Any ring homomorphism $\phi:R\to S$ will "pullback" any $S$-module to an $R$-module. Namely, given a homomorphism $\rho:S\to \text{End} N$, you may compose it with $\phi$ $$ \text{Res}_\phi \rho:R\overset{\phi}{\rightarrow} S\overset{\rho}{\rightarrow}\text{End} N\, $$ to give $N$ an $R$-module structure. In particular, for any ring $R$ automorphism this construction induces an automorphism of its category of $R$-modules.

Now, a homomorphism of modules $M,N$ over different rings $R,S$, respectively, is a pair $(\phi, \varphi)$ such that the following diagram commutes: $$ \require{AMScd} \begin{CD} R\otimes M @> > > M\\ @V \phi\otimes \varphi V V @V V \varphi V\\ S\otimes N @> > \rho > N \end{CD} $$ Note that you get the usual $R$-module homomorphisms for $S=R$, $\phi=\text{id}_R$. On the other hand, this is exactly the same thing as the commuting diagram: $$ \require{AMScd} \begin{CD} R\otimes M @> > > M\\ @V \text{id}_R \otimes \varphi V V @V V \varphi V\\ R\otimes N @> > \text{Res}_\phi \rho > N \end{CD} $$ That is, a regular $R$-module homomorphism between $M$ and the restriction of $N$ along $\phi$; and these you can understand entirely within $R$-mod.

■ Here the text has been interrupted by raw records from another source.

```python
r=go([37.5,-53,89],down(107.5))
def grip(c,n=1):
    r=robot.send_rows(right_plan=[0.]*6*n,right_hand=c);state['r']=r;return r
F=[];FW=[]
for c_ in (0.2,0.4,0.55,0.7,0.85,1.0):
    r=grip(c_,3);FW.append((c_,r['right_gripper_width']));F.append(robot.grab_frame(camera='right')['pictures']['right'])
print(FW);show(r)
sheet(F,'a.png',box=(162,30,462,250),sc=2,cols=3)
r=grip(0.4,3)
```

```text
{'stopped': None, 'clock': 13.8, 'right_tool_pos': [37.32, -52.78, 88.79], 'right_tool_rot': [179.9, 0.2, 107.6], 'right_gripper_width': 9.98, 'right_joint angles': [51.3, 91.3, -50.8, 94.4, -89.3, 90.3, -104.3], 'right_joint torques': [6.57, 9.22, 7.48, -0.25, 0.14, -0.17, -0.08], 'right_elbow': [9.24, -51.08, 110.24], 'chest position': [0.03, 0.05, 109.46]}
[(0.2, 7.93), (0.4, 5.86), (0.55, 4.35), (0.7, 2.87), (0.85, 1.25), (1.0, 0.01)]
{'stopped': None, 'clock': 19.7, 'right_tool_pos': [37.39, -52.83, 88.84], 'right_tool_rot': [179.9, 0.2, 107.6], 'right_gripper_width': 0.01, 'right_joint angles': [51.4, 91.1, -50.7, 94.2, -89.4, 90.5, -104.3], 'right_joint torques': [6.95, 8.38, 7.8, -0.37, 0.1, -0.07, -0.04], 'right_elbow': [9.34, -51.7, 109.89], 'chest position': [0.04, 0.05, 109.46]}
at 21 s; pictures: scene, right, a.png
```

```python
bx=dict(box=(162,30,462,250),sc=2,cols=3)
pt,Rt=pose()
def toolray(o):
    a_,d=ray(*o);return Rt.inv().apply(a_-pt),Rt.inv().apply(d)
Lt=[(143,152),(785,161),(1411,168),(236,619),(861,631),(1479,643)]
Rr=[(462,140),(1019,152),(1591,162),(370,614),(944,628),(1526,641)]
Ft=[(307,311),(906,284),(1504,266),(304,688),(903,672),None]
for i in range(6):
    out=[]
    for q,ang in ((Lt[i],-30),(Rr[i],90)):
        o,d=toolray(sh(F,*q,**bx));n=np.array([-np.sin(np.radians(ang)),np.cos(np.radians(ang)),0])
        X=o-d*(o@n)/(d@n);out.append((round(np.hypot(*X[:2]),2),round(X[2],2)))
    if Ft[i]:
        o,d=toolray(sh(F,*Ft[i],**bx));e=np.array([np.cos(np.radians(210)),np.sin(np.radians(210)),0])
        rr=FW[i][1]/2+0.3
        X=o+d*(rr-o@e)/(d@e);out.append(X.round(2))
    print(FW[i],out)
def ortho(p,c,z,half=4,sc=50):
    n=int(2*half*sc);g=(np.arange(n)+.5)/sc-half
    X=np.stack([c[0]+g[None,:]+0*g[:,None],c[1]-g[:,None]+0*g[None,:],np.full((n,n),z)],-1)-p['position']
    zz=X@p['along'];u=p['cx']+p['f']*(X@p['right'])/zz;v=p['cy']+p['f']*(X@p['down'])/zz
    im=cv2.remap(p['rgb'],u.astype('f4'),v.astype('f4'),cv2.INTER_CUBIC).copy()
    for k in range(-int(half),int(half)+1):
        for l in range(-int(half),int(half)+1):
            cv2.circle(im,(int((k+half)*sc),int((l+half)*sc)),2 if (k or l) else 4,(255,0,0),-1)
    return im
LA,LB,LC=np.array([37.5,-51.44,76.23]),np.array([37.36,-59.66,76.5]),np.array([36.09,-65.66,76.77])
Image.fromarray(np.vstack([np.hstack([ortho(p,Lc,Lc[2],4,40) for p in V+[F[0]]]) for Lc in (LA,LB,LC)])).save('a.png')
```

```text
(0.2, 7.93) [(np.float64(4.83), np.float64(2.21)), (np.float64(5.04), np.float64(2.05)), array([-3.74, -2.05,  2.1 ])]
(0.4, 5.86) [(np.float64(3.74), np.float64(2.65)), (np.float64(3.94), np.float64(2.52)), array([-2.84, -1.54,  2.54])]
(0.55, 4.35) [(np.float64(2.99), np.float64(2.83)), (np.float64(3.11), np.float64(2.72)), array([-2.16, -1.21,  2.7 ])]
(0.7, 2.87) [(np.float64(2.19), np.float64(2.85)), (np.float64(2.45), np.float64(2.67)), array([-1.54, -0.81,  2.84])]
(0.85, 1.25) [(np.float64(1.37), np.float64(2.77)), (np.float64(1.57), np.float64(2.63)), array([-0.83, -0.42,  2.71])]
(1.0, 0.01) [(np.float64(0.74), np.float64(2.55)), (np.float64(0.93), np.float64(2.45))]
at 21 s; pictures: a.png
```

I see you want to understand $\text{Hom}_R(M, \text{Res}_\phi N)$ for fixed $M,N\in R$-mod and all $\phi\in\text{Aut}(R)$. But this is as hard as (or as easy as) understanding $\text{Hom}_R(M,N)$ since it sits inside our object by considering $\phi=\text{id}_R$. You also have a map to $\text{Aut}(R)$ by forgetting $\varphi$. So, this fits into a short exact sequence: $$ 1\to \text{Hom}_R(M,N)\hookrightarrow \text{Hom}_R(M, \text{Res}_\phi N)\to \text{Aut}(R)\to 1\,. $$

Hope this helps. Maybe, someone else could tune in and say a bit more. (Qiaochu's answer here might help you go a little further.)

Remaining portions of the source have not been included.